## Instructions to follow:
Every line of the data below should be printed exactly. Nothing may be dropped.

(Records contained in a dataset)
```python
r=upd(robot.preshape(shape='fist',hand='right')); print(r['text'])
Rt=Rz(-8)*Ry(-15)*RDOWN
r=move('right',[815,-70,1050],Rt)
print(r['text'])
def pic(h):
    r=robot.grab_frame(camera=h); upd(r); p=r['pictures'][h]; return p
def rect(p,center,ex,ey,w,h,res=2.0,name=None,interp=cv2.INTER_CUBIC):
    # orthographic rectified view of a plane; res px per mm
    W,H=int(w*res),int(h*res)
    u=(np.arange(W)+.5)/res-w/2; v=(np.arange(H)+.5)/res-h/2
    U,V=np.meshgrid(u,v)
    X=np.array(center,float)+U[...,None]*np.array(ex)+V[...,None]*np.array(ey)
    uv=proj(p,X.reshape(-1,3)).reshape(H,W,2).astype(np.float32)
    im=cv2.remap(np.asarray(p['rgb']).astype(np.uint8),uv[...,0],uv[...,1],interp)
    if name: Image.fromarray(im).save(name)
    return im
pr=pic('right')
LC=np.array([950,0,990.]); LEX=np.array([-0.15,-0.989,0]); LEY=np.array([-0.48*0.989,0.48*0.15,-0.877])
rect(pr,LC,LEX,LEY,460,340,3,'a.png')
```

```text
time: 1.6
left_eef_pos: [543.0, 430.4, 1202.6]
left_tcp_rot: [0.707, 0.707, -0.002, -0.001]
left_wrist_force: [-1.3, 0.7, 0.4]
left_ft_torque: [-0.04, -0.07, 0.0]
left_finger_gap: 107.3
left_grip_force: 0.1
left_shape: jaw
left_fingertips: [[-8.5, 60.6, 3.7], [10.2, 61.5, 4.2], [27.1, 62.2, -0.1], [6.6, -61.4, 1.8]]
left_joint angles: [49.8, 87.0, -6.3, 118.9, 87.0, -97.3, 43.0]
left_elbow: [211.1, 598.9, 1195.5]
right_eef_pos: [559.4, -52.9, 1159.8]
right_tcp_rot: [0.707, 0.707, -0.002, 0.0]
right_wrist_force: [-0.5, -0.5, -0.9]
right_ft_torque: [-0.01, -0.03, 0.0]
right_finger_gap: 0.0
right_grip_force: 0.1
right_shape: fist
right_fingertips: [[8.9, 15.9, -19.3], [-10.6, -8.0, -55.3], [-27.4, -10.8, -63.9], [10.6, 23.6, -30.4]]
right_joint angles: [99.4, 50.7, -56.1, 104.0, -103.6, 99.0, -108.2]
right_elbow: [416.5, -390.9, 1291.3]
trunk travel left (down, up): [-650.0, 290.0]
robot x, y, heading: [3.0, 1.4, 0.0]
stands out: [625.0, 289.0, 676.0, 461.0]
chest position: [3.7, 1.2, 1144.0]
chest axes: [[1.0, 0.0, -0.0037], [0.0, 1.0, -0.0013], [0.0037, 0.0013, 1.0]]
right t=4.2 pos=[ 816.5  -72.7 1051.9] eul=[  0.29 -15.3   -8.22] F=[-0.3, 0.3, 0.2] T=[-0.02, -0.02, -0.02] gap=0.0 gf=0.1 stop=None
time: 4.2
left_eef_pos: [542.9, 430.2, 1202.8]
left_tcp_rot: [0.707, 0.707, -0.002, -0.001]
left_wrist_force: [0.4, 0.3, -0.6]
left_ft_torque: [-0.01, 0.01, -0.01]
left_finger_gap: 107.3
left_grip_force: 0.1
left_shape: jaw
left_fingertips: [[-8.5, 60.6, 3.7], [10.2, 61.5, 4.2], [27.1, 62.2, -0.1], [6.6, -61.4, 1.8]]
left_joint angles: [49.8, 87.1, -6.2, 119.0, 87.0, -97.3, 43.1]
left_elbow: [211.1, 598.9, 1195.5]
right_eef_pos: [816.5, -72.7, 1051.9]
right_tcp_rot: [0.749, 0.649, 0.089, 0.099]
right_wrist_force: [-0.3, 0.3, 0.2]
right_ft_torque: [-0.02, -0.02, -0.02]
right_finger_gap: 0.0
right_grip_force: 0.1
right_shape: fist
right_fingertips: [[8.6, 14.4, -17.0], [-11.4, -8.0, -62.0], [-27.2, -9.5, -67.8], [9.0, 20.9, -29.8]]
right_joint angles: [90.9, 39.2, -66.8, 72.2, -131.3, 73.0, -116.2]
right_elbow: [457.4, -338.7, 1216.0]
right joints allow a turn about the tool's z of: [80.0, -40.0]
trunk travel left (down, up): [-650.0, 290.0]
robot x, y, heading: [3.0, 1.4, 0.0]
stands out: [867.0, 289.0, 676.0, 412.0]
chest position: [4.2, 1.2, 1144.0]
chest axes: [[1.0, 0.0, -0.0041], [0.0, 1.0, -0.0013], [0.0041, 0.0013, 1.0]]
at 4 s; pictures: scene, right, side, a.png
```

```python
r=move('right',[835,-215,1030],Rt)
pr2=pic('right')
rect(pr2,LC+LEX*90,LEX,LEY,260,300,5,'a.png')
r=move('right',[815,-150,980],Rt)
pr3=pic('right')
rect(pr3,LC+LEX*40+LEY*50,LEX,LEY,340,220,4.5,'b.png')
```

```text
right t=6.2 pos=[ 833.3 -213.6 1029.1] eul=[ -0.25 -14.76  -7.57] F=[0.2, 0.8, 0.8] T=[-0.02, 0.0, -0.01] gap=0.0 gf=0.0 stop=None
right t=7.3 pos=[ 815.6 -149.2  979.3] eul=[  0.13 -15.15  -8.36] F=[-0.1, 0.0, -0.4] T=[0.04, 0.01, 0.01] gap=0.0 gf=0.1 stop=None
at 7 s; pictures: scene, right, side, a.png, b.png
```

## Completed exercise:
```python
r=upd(robot.preshape(shape='fist',hand='right')); print(r['text'])
Rt=Rz(-8)*Ry(-15)*RDOWN
r=move('right',[815,-70,1050],Rt)
print(r['text'])
def pic(h):
    r=robot.grab_frame(camera=h); upd(r); p=r['pictures'][h]; return p
def rect(p,center,ex,ey,w,h,res=2.0,name=None,interp=cv2.INTER_CUBIC):
    # orthographic rectified view of a plane; res px per mm
    W,H=int(w*res),int(h*res)
    u=(np.arange(W)+.5)/res-w/2; v=(np.arange(H)+.5)/res-h/2
    U,V=np.meshgrid(u,v)
    X=np.array(center,float)+U[...,None]*np.array(ex)+V[...,None]*np.array(ey)
    uv=proj(p,X.reshape(-1,3)).reshape(H,W,2).astype(np.float32)
    im=cv2.remap(np.asarray(p['rgb']).astype(np.uint8),uv[...,0],uv[...,1],interp)
    if name: Image.fromarray(im).save(name)
    return im
pr=pic('right')
LC=np.array([950,0,990.]); LEX=np.array([-0.15,-0.989,0]); LEY=np.array([-0.48*0.989,0.48*0.15,-0.877])
rect(pr,LC,LEX,LEY,460,340,3,'a.png')
```

```text
time: 1.6
left_eef_pos: [543.0, 430.4, 1202.6]
left_tcp_rot: [0.707, 0.707, -0.002, -0.001]
left_wrist_force: [-1.3, 0.7, 0.4]
left_ft_torque: [-0.04, -0.07, 0.0]
left_finger_gap: 107.3
left_grip_force: 0.1
left_shape: jaw
left_fingertips: [[-8.5, 60.6, 3.7], [10.2, 61.5, 4.2], [27.1, 62.2, -0.1], [6.6, -61.4, 1.8]]
left_joint angles: [49.8, 87.0, -6.3, 118.9, 87.0, -97.3, 43.0]
left_elbow: [211.1, 598.9, 1195.5]
right_eef_pos: [559.4, -52.9, 1159.8]
right_tcp_rot: [0.707, 0.707, -0.002, 0.0]
right_wrist_force: [-0.5, -0.5, -0.9]
right_ft_torque: [-0.01, -0.03, 0.0]
right_finger_gap: 0.0
right_grip_force: 0.1
right_shape: fist
right_fingertips: [[8.9, 15.9, -19.3], [-10.6, -8.0, -55.3], [-27.4, -10.8, -63.9], [10.6, 23.6, -30.4]]
right_joint angles: [99.4, 50.7, -56.1, 104.0, -103.6, 99.0, -108.2]
right_elbow: [416.5, -390.9, 1291.3]
trunk travel left (down, up): [-650.0, 290.0]
robot x, y, heading: [3.0, 1.4, 0.0]
stands out: [625.0, 289.0, 676.0, 461.0]
chest position: [3.7, 1.2, 1144.0]
chest axes: [[1.0, 0.0, -0.0037], [0.0, 1.0, -0.0013], [0.0037, 0.0013, 1.0]]
right t=4.2 pos=[ 816.5  -72.7 1051.9] eul=[  0.29 -15.3   -8.22] F=[-0.3, 0.3, 0.2] T=[-0.02, -0.02, -0.02] gap=0.0 gf=0.1 stop=None
time: 4.2
left_eef_pos: [542.9, 430.2, 1202.8]
left_tcp_rot: [0.707, 0.707, -0.002, -0.001]
left_wrist_force: [0.4, 0.3, -0.6]
left_ft_torque: [-0.01, 0.01, -0.01]
left_finger_gap: 107.3
left_grip_force: 0.1
left_shape: jaw
left_fingertips: [[-8.5, 60.6, 3.7], [10.2, 61.5, 4.2], [27.1, 62.2, -0.1], [6.6, -61.4, 1.8]]
left_joint angles: [49.8, 87.1, -6.2, 119.0, 87.0, -97.3, 43.1]
left_elbow: [211.1, 598.9, 1195.5]
right_eef_pos: [816.5, -72.7, 1051.9]
right_tcp_rot: [0.749, 0.649, 0.089, 0.099]
right_wrist_force: [-0.3, 0.3, 0.2]
right_ft_torque: [-0.02, -0.02, -0.02]
right_finger_gap: 0.0
right_grip_force: 0.1
right_shape: fist
right_fingertips: [[8.6, 14.4, -17.0], [-11.4, -8.0, -62.0], [-27.2, -9.5, -67.8], [9.0, 20.9, -29.8]]
right_joint angles: [90.9, 39.2, -66.8, 72.2, -131.3, 73.0, -116.2]
right_elbow: [457.4, -338.7, 1216.0]
right joints allow a turn about the tool's z of: [80.0, -40.0]
trunk travel left (down, up): [-650.0, 290.0]
robot x, y, heading: [3.0, 1.4, 0.0]
stands out: [867.0, 289.0, 676.0, 412.0]
chest position: [4.2, 1.2, 1144.0]
chest axes: [[1.0, 0.0, -0.0041], [0.0, 1.0, -0.0013], [0.0041, 0.0013, 1.0]]
at 4 s; pictures: scene, right, side, a.png
```

```python
r=move('right',[835,-215,1030],Rt)
pr2=pic('right')
rect(pr2,LC+LEX*90,LEX,LEY,260,300,5,'a.png')
r=move('right',[815,-150,980],Rt)
pr3=pic('right')
rect(pr3,LC+LEX*40+LEY*50,LEX,LEY,340,220,4.5,'b.png')
```

```text
right t=6.2 pos=[ 833.3 -213.6 1029.1] eul=[ -0.25 -14.76  -7.57] F=[0.2, 0.8, 0.8] T=[-0.02, 0.0, -0.01] gap=0.0 gf=0.0 stop=None
right t=7.3 pos=[ 815.6 -149.2  979.3] eul=[  0.13 -15.15  -8.36] F=[-0.1, 0.0, -0.4] T=[0.04, 0.01, 0.01] gap=0.0 gf=0.1 stop=None
at 7 s; pictures: scene, right, side, a.png, b.png
```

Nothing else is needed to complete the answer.